This book presents a comprehensive legal and constitutional study of emergency powers from a comparative common law perspective. It is one of very few comparative studies on three jurisdictions and arguably the first one to explore in detail various emergency powers, statutory and common law, constitutional and statutory law, martial law and military acting-in-aid of civil authority, wartime and peacetime invocations, and several related and vital themes like judicial review of emergency powers (existence, scope and degree). The three jurisdictions compared here are: the pure implied common law model (employed by the UK), implied constitutional model (employed by the USA) and the explicit constitutional model (employed by India). The book’s content has important implications, as these three jurisdictions collectively cover the largest population within the common law world, and also provide maximum representative diversity. The book covers the various positions on external emergencies as opposed to internal emergencies, economic/financial emergencies, and emergent inroads being made into state autonomy by the central or federal governments, through use of powers like Article 356 of the Indian Constitution.

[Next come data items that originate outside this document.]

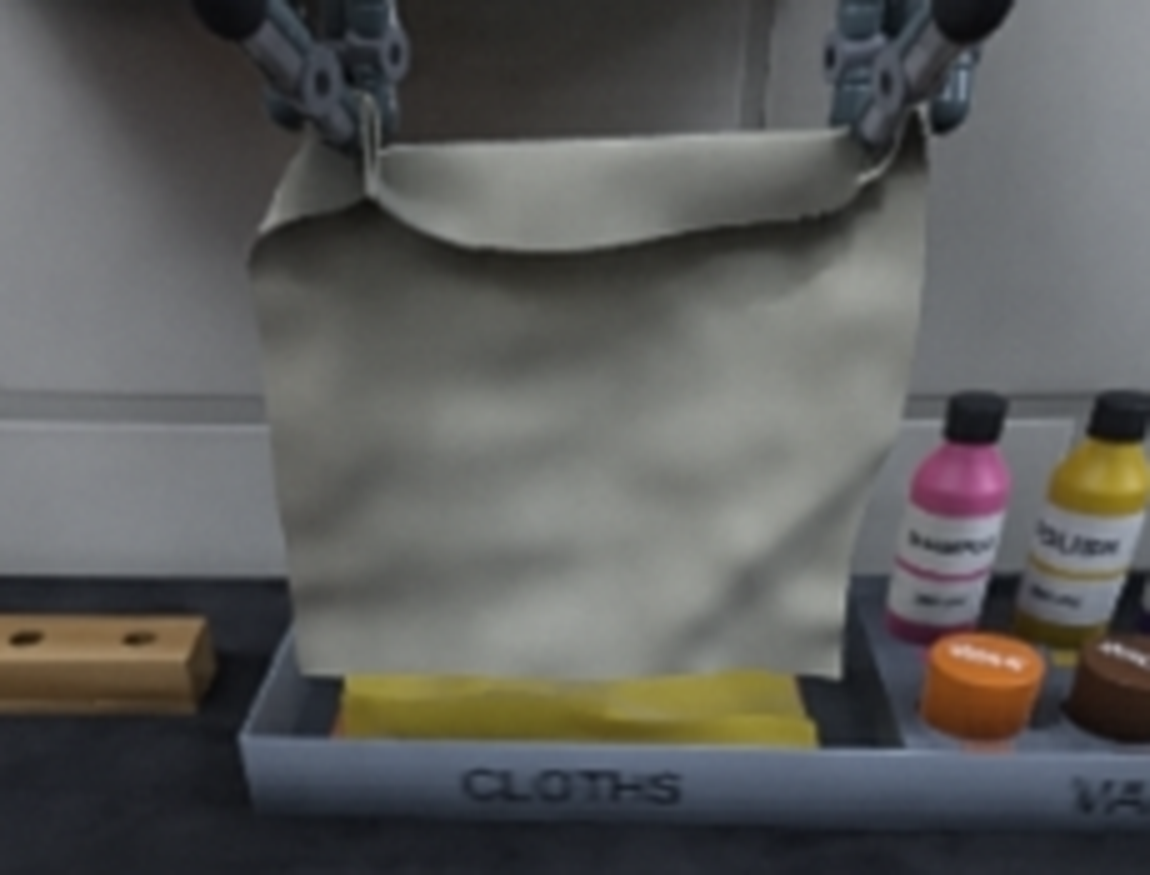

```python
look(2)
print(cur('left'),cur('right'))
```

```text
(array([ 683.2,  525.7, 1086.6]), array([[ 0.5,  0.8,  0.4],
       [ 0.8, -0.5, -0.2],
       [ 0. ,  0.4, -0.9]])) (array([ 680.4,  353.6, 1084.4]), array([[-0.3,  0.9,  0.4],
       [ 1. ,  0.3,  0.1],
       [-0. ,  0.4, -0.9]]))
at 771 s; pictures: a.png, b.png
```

By providing a detailed examination of the law and practice of emergency powers, the book shares a wealth of valuable insights. Specific sub-chapters address questions like – what is the true meaning of ‘martial law’; who can invoke ‘martial law’; when can it be invoked and suspended; what happens when the military is called in to aid civilian authorities; can martial law be deemed to exist or coexist when this happens; what are the limits on state powers when an economic emergency is declared; and, above all, can, and if so, when and how should courts judicially review emergency powers? These and several other questions are asked and answered in this study. Though several checks and constraints have been devised regarding the scope and extent of ‘emergency powers,’ these powers are still prone to misuse, as all vast powers are. A study of the legal propositions on this subject, especially from a comparative perspective, is valuable for any body politic that aspires to practice democracy, while also allowing constitutionally controlled aberrations to protect that democracy.


Reviews

“Discerning readers will find the book’s combination of academic rigour, practical insight and considerable forthrightness worthy of commendation.” (The Commonwealth Lawyer, Vol. 31 (1), April, 2021)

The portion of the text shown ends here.